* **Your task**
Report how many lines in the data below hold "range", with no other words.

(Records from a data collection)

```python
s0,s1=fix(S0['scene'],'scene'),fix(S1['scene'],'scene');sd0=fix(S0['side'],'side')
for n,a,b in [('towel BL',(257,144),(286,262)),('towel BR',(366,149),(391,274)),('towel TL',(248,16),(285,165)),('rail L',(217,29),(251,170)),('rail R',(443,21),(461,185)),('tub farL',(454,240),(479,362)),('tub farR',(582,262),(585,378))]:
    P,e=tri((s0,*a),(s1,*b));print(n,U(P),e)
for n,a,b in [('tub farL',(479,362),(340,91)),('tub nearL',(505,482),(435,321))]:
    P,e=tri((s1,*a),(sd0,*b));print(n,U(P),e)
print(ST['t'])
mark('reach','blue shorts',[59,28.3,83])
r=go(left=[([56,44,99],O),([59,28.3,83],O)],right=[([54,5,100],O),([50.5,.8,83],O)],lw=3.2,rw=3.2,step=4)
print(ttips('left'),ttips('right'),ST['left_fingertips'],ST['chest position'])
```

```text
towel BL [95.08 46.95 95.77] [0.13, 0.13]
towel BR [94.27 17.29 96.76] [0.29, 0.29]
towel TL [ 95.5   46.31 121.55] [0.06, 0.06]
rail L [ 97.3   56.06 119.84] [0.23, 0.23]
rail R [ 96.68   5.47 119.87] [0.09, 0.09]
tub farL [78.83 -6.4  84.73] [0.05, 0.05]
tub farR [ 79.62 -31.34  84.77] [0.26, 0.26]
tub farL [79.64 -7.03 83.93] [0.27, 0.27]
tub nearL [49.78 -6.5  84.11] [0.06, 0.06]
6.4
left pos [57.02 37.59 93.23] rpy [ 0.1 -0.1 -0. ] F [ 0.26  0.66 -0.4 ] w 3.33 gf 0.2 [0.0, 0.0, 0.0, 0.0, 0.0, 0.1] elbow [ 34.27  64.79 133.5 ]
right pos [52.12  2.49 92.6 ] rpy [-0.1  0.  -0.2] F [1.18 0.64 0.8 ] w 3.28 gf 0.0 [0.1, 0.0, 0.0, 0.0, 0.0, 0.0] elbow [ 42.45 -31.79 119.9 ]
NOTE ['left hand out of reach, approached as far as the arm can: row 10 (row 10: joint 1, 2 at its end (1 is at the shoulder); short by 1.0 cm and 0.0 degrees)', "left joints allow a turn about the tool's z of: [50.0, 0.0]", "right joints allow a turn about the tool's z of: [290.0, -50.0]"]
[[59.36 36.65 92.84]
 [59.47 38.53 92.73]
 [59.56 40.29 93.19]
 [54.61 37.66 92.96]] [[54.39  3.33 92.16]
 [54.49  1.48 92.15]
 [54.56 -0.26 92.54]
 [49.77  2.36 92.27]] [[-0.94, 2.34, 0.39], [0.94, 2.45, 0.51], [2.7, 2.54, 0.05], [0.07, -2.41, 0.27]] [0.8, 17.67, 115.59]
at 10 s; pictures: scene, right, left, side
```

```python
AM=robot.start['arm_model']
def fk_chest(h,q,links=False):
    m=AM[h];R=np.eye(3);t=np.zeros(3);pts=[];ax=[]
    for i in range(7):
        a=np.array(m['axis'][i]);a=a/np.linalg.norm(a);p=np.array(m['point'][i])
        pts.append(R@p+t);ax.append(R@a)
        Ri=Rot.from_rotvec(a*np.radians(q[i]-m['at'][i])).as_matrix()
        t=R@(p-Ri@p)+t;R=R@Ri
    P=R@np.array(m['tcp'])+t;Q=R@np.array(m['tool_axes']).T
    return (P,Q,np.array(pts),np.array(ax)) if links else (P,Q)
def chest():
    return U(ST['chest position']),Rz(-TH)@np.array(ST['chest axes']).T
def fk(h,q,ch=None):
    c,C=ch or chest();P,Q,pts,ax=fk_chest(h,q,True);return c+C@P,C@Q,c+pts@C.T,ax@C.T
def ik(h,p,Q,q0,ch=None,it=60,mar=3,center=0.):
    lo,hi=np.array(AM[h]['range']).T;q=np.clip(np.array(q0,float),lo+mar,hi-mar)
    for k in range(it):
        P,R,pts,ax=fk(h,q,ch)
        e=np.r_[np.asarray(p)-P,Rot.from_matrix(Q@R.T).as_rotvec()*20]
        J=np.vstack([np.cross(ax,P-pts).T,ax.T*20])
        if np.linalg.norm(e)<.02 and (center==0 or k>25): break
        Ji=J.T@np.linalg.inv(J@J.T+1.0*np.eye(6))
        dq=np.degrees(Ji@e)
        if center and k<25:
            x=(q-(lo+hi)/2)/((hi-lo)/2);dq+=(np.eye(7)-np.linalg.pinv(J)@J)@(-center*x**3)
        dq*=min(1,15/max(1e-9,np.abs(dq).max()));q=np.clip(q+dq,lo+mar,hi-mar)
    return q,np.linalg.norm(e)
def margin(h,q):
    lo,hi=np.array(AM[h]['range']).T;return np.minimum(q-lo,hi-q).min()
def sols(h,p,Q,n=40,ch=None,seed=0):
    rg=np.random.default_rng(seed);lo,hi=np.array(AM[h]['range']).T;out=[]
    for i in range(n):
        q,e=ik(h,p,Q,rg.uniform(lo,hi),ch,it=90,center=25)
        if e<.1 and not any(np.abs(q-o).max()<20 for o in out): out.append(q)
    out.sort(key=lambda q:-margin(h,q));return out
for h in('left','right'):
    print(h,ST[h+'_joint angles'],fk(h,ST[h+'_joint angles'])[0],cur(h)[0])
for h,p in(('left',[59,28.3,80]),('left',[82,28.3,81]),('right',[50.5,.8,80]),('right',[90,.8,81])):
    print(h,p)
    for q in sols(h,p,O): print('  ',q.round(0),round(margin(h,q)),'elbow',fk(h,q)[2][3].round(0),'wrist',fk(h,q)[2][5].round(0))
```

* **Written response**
6